L’audiovisivo è un linguaggio. Spesso si intende il cinema come un modo di parlare ai giovani. Who’s Romeo sembra più un mezzo per parlare con i giovani. Una piccola ma importante differenza.

Concordo! Diceva Fassbinder che non si può fare un film sull’amore, ma si può fare un film con amore. Così anche il nostro film. È come mettere le mani nel miele, tu lo sai che quando le tirerai fuori il miele non andrà via, si diventa in un certo senso un tutt’uno. Sono le regole del gioco.

Il messaggio del film e di grande unione. Nelle note di regia troviamo scritto: “Musulmani e Cristiani possono raccontare una storia d’amore insieme. Credenti e non credenti possono farlo (…)”. Sinceramente però, vedendo la realtà di oggi, sempre più incattivita, risulta difficile crederlo possibile. Who’s Romeo dimostra che qualcosa si può fare. Ma come?

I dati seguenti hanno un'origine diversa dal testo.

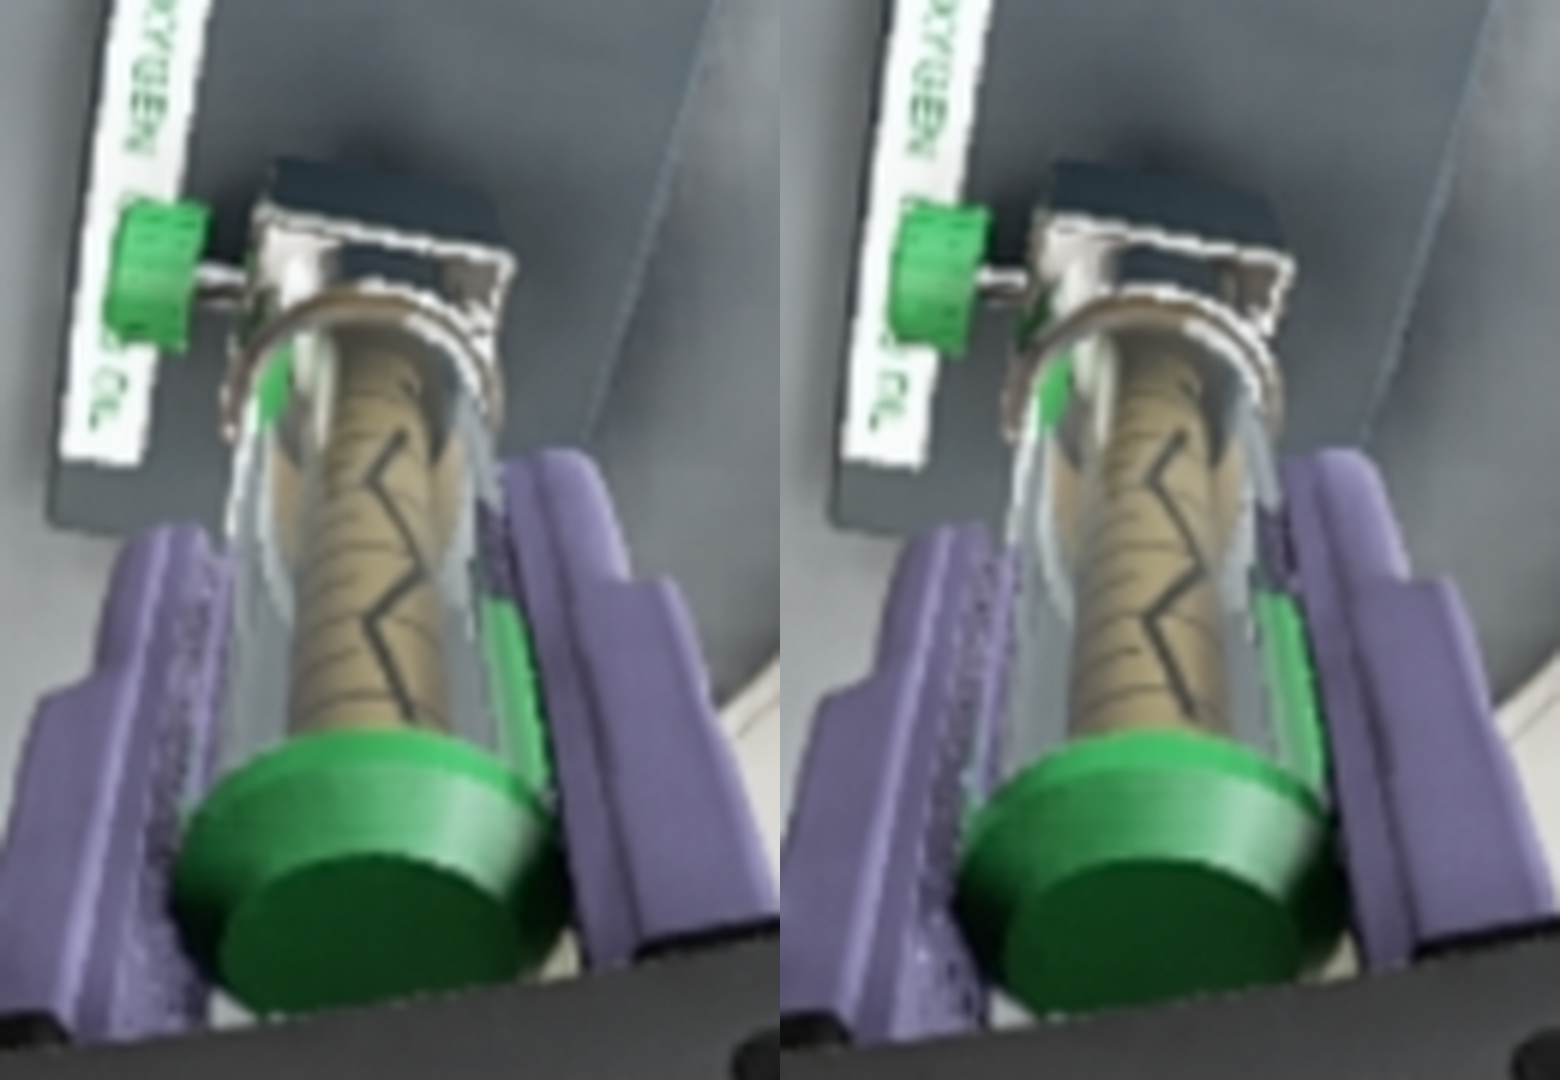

Si può fare eccome! Capisco che la realtà sia sconcertante e faccia paura, ma bisogna capire che la realtà non è la verità. Non bisogna cadere nello sconforto, ma iniziare a parlare un linguaggio comune e in questo l’arte può aiutare! Poi credo che ci sia anche un prezzo da pagare, non è certo facile. Noi abbiamo faticato a realizzare il nostro progetto, abbiamo fatto sacrifici di tempo e di denaro, abbiamo lavorato gratuitamente (è un progetto rischioso, difficile da produrre). Abbiamo affrontato la realtà con fatica e senza sponsor… ma senza lamentele e sempre con il sorriso. Alla fine di tutto, abbiamo visto che ogni sacrificio ne valeva veramente la pena!